Anne Finch (1661–1720)
Note: the 19th-century biography below preserves a historical record. A new biography that reflects 21st-century approaches to the subjects in question is forthcoming.
Dictionary of National Biography (1885–1900)
FINCH, ANNE, Countess of Winchilsea (d. 1720), poetess, was the daughter of Sir William Kingsmill of Sidmonton, near Southampton, and the wife of Heneage Finch, second son of Heneage, second earl of Winchilsea [q. v.] Her husband succeeded to the title as fourth earl on the death of his nephew Charles in 1712. Finch was gentleman of the bedchamber to James II when Duke of York, and his wife maid of honour to the second duchess. Anne Finch was a friend of Pope, of Rowe, and other men of letters. Her most considerable work, a poem on 'Spleen,' written in stanzas after Cowley's manner, and published in Gildon's 'Miscellany,' 1701, inspired Howe to compose some verses in her honour, entitled 'An Epistle to Flavia.' Pope addressed 'an impromptu to Lady Winchilsea' (Miscellanies, 1727), in which he declared that 'Fate doomed the fall of every female wit' before 'Ardelia's' talent. She replied by comparing 'Alexander' to Orpheus, who she said would have written like him had he lived in London. The only collected edition of her poems was printed in 1713, containing a tragedy never acted, called 'Aristomenes, or the Royal Shepherd,' and dedicated to the Countess of Hertford, with 'an Epilogue to [Rowe's] Jane Shore, to be spoken by Mrs. Oldfield the night before the poet's day' (printed in the General Dictionary, x. 178, from a manuscript in the countess's possession).
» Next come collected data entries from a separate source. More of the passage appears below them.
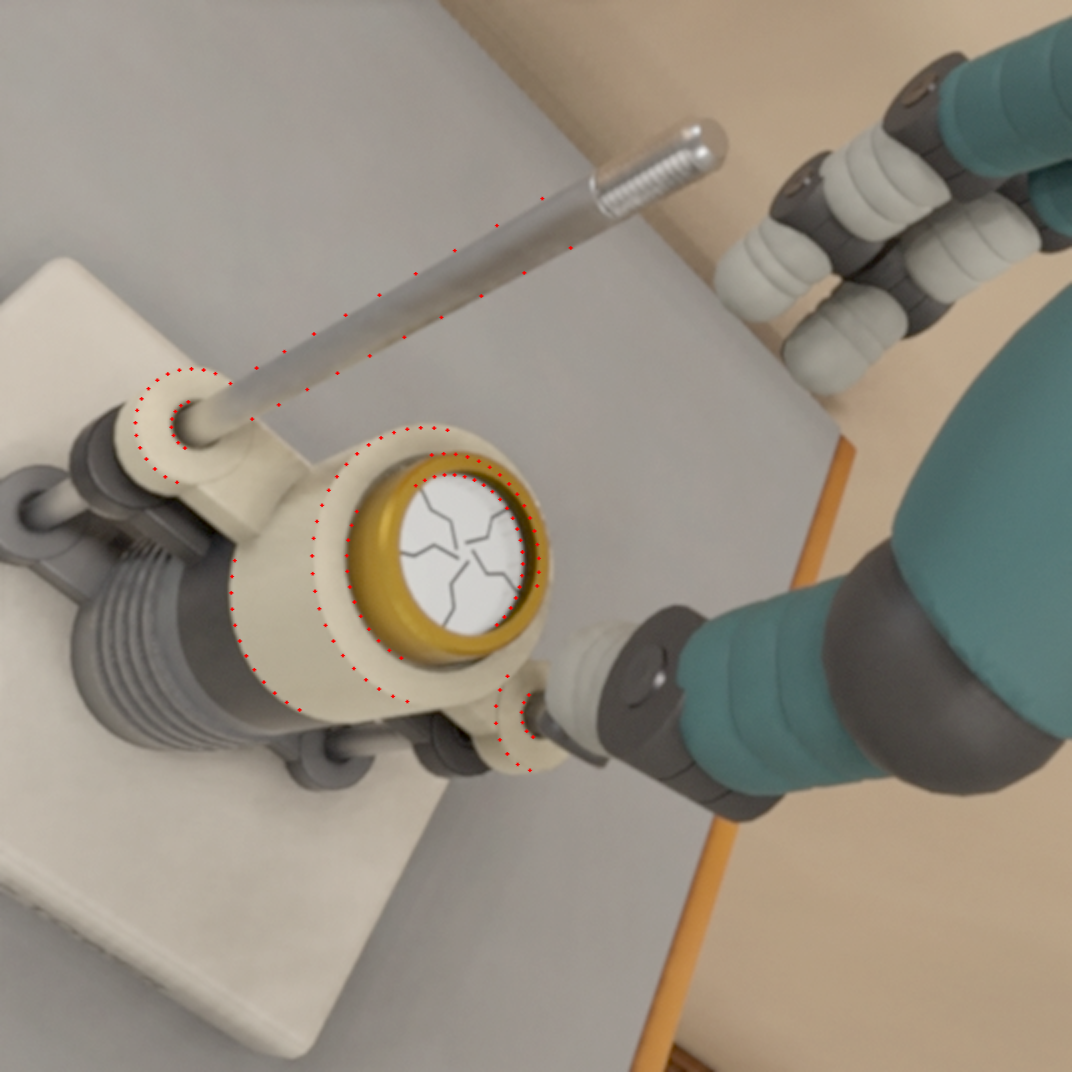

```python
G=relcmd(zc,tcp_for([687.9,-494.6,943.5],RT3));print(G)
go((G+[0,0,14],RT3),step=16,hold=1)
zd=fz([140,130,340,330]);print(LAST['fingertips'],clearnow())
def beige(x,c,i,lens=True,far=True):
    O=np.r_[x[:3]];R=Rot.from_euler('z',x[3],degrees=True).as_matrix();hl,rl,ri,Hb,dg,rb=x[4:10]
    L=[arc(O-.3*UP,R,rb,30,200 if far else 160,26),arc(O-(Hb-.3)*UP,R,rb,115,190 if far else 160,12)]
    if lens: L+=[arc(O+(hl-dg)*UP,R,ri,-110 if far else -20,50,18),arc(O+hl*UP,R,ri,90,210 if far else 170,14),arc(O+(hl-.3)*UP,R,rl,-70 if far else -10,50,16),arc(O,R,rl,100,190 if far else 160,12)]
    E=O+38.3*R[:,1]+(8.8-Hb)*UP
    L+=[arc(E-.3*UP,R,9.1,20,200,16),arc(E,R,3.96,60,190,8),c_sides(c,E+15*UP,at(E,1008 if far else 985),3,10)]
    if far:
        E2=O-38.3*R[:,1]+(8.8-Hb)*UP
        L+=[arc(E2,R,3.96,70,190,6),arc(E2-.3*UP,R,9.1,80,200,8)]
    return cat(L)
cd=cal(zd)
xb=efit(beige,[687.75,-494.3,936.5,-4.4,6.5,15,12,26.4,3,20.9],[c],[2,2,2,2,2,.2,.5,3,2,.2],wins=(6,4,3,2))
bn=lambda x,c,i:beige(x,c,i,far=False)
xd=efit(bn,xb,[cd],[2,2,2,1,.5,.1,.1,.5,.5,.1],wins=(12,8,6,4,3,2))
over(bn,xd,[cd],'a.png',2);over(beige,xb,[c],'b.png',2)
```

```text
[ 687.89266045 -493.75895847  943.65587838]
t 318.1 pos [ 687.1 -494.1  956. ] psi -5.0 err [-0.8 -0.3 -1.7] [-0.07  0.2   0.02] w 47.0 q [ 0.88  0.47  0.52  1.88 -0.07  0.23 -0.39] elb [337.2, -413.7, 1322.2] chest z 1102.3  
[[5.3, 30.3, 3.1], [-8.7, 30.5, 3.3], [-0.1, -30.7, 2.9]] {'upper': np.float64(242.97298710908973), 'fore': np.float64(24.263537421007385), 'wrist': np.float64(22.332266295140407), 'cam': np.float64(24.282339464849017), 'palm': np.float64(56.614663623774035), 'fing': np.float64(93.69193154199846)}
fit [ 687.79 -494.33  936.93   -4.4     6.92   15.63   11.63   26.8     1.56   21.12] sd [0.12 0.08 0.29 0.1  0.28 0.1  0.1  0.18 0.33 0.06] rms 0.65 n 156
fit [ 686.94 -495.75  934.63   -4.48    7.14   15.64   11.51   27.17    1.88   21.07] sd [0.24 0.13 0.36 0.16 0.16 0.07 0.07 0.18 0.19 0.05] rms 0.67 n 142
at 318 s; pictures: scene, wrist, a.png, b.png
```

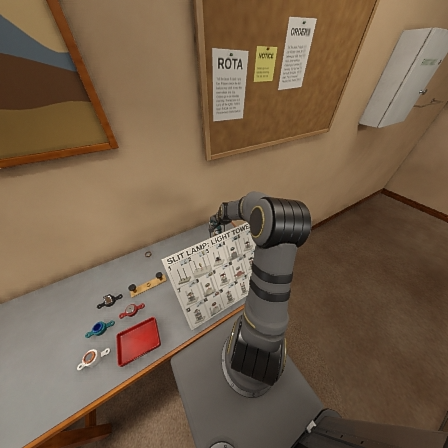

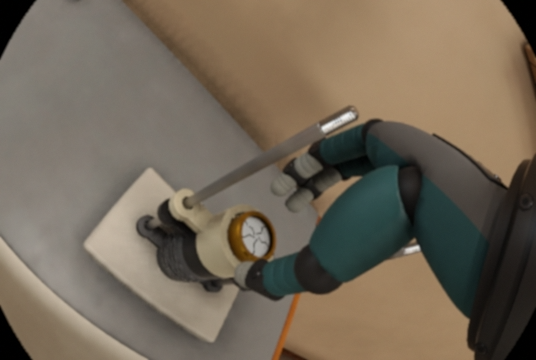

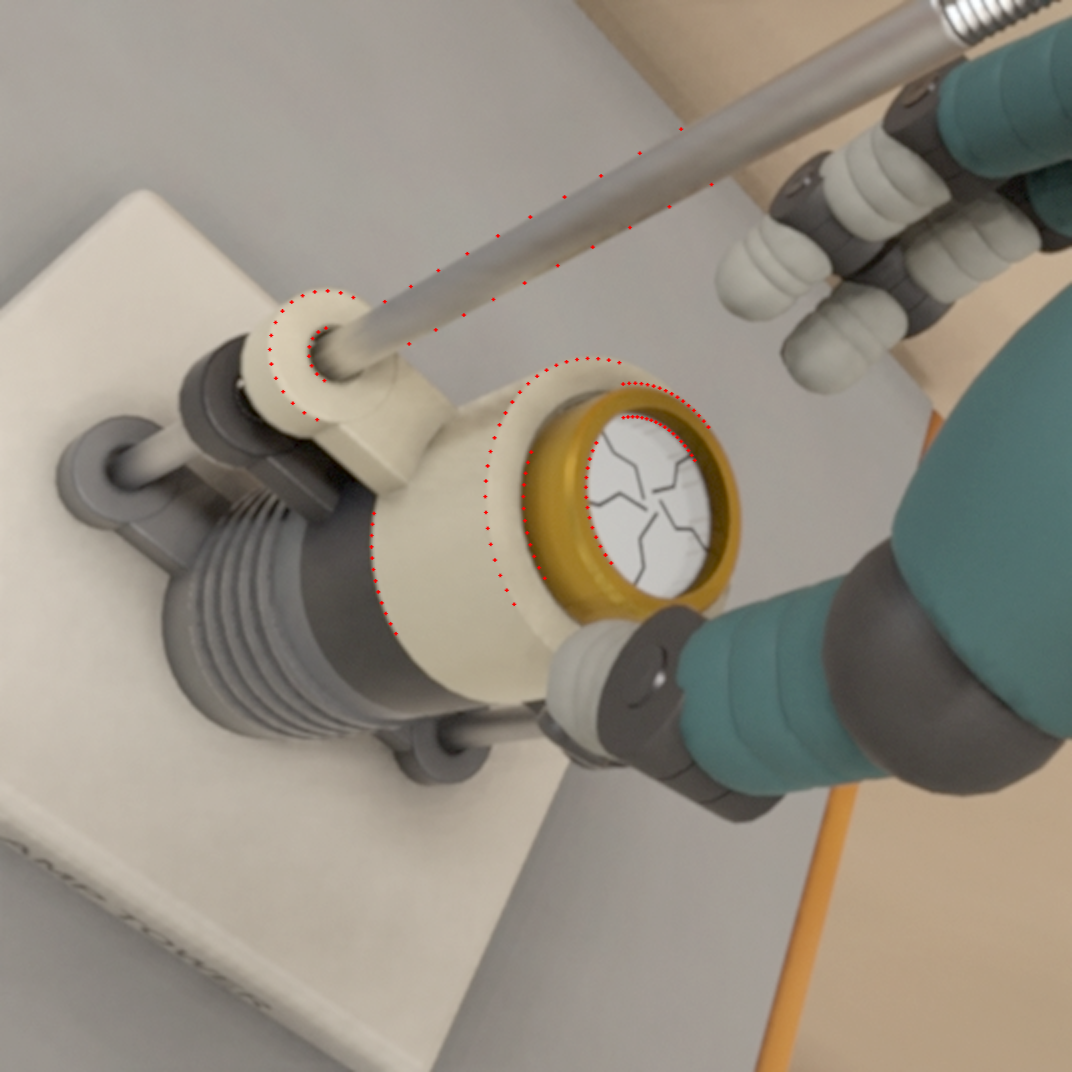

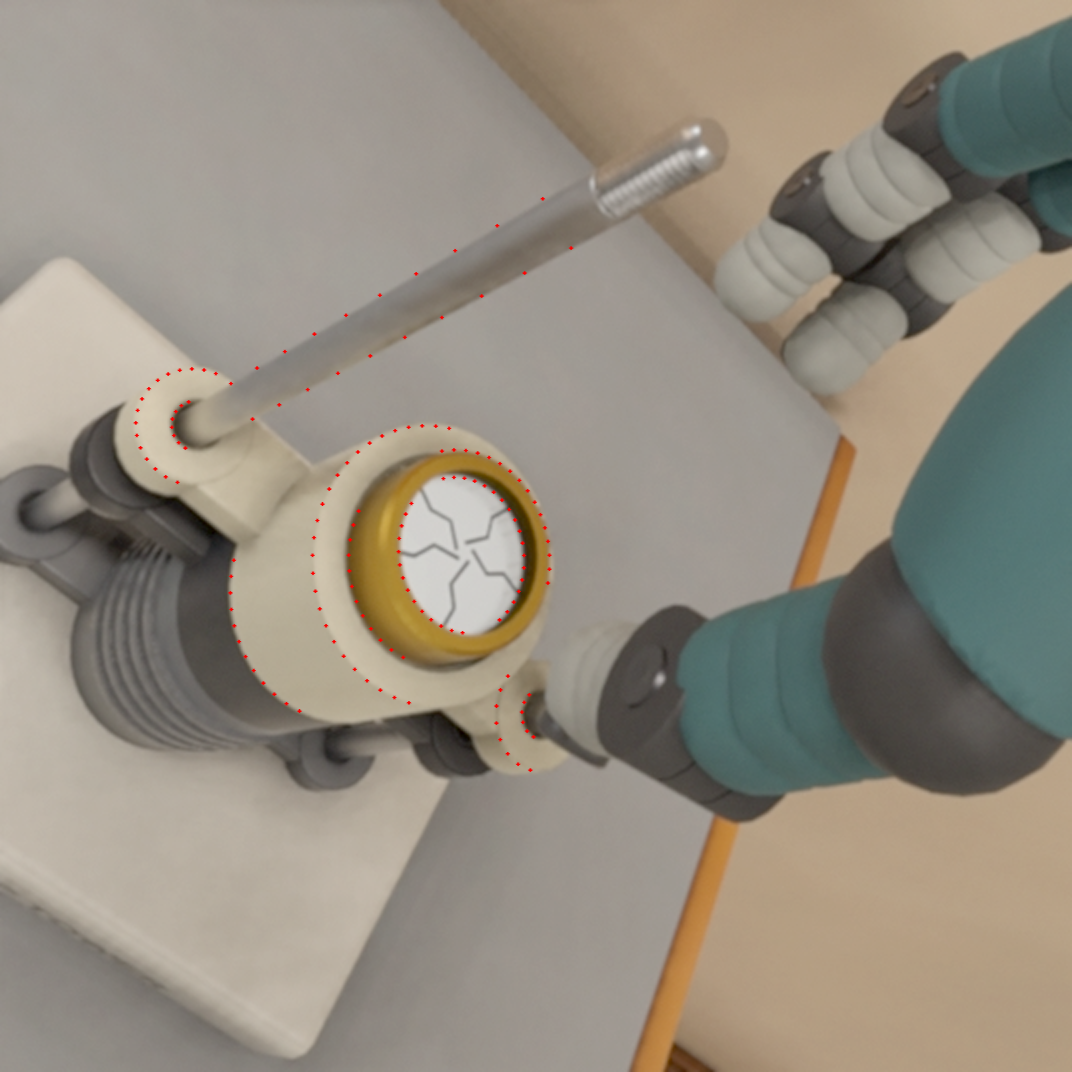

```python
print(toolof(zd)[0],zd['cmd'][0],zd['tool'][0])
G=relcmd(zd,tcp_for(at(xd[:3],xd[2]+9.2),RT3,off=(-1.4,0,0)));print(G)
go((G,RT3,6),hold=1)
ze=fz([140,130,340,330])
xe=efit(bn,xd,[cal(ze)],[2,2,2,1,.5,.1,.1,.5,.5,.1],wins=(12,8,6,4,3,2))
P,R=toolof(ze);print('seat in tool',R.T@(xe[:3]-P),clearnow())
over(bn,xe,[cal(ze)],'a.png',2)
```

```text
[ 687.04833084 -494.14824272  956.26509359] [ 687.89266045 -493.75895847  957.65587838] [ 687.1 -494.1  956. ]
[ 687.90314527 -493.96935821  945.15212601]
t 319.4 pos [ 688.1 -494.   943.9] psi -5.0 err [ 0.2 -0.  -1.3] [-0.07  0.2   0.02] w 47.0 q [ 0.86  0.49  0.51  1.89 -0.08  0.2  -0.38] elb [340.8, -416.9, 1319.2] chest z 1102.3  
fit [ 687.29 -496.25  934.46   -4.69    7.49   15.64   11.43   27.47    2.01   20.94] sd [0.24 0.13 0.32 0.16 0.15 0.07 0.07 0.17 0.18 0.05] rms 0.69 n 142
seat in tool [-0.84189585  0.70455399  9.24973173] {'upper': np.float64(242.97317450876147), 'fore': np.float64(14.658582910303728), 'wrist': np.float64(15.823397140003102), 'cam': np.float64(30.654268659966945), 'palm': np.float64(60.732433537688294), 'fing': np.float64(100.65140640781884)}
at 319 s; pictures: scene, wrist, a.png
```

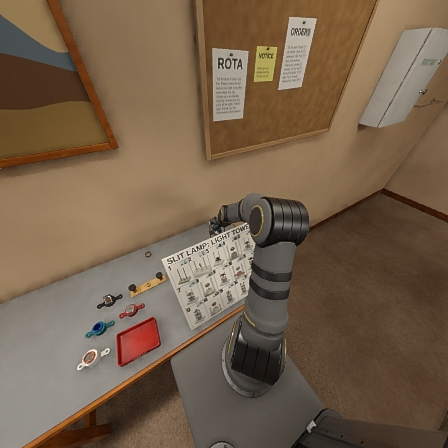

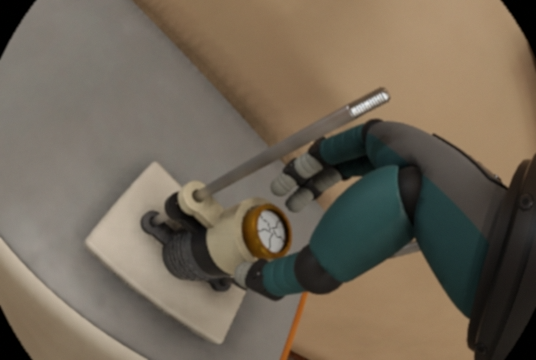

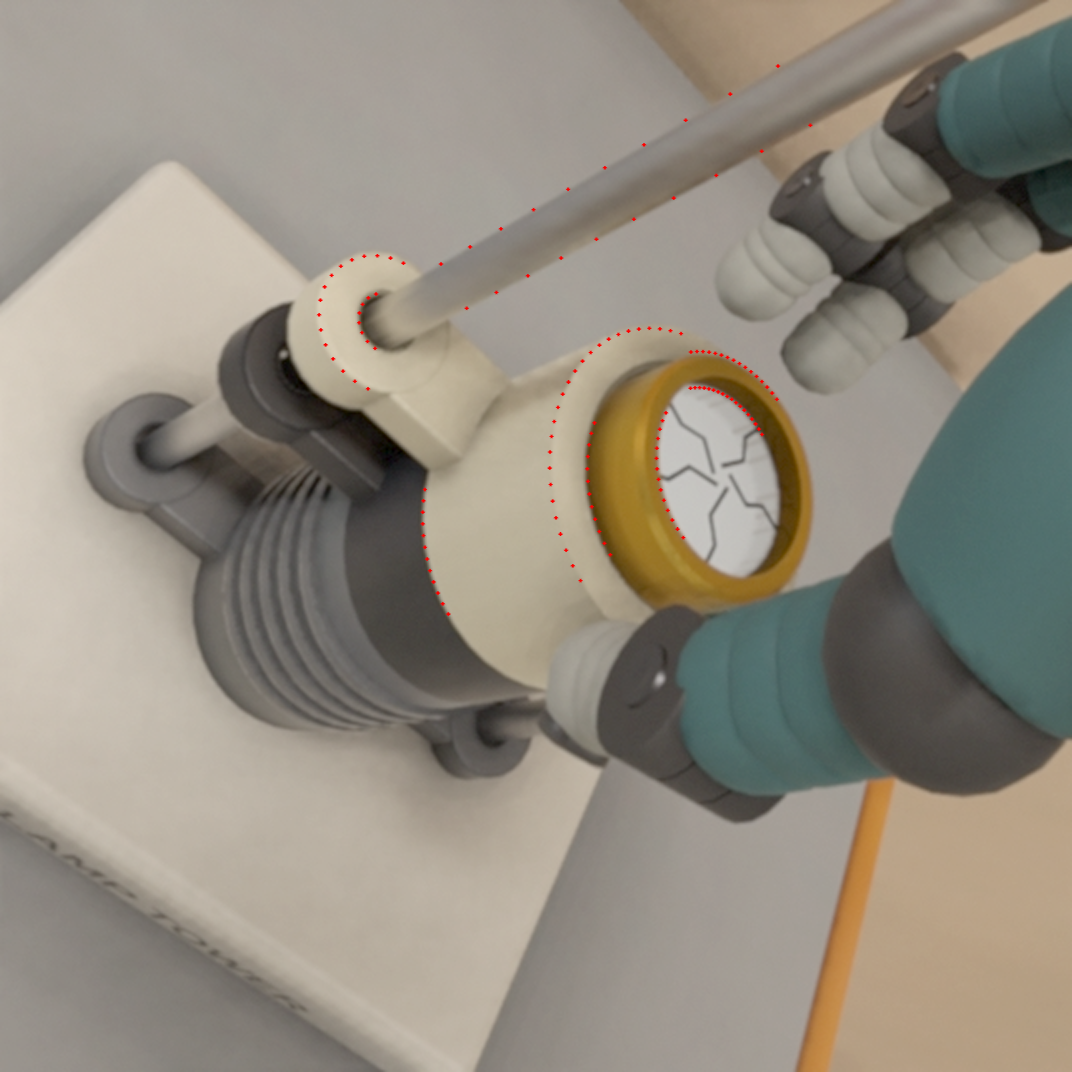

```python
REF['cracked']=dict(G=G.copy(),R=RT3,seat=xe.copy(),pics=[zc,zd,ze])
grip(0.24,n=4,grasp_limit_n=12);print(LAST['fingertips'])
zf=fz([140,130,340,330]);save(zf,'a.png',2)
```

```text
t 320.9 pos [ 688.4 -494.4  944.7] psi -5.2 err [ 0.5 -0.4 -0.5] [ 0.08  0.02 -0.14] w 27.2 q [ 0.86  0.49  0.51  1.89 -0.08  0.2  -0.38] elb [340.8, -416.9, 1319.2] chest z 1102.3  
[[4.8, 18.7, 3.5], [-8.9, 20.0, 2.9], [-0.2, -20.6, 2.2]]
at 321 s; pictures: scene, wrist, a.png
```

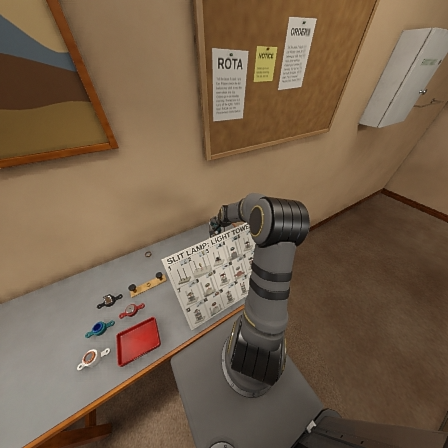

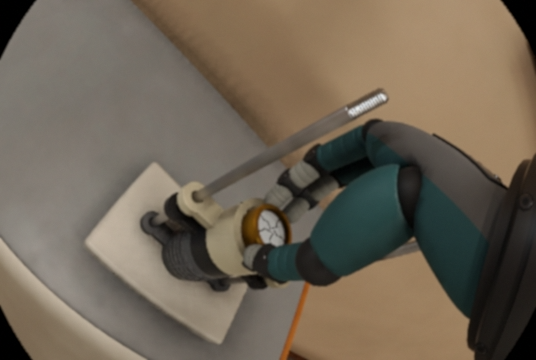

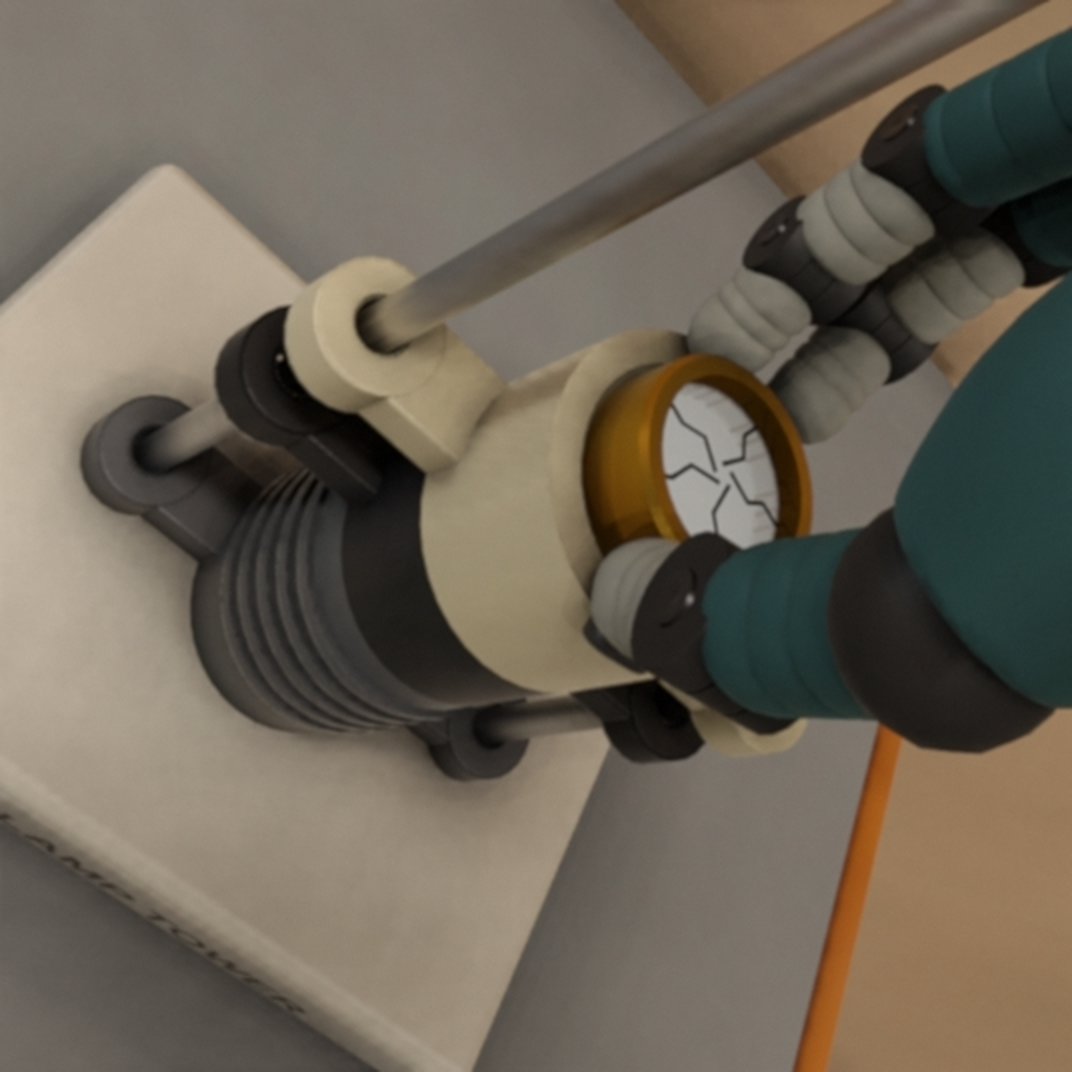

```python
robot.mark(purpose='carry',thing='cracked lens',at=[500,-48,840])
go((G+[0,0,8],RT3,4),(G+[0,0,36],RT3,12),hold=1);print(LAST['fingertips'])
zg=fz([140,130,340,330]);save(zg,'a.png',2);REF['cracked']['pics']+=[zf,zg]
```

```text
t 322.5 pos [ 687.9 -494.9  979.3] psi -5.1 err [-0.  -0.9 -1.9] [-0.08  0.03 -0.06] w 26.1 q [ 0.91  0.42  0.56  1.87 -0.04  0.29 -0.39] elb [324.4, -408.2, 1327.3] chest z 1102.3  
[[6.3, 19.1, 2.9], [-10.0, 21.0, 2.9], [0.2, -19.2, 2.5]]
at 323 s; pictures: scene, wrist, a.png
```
Another poem, entitled 'The Prodigy,' written at Tunbridge Wells, called forth Cibber's regret that the countess's rank made her only write occasionally as a pastime. Wordsworth sent a selection of her poems with a commendatory sonnet of his own to Lady Mary Lowther, and remarked in a prefatory essay to his volume of 1815 that Lady Winchilsea's 'nocturnal reverie' was almost unique in its own day, because it employed new images 'of external nature.' On her death, 5 Aug. 1720, she left a number of unpublished manuscripts to her friends, the Countess of Hertford and a clergyman named Creake, and by their permission some of these poems were printed by Birch in the 'General Dictionary.' She left no children. Her husband died 30 Sept, 1726. Her published works were : 1. The poem on 'Spleen,' in 'A New Miscellany of Original Poems,' published by Charles Gildon, London, 1701, 8vo; republished under the title of 'The Spleen, a Pindarique Ode; with a Prospect of Death, a Pindarique Essay,' London, 1709, 8vo. 2. 'Miscellany Poems, written by a Lady,' 1713, 8vo.
[General Dict. x. 178; Biog. Brit. vii. Suppl. p. 204; Cibber's Lives of the Poets, iii. 321; Walpole's Royal and Noble Authors, ed. Park, iv. 87; Collins's Peerage, ed. 1779, iii. 282; Cat. of Printed Books, Brit. Mus.]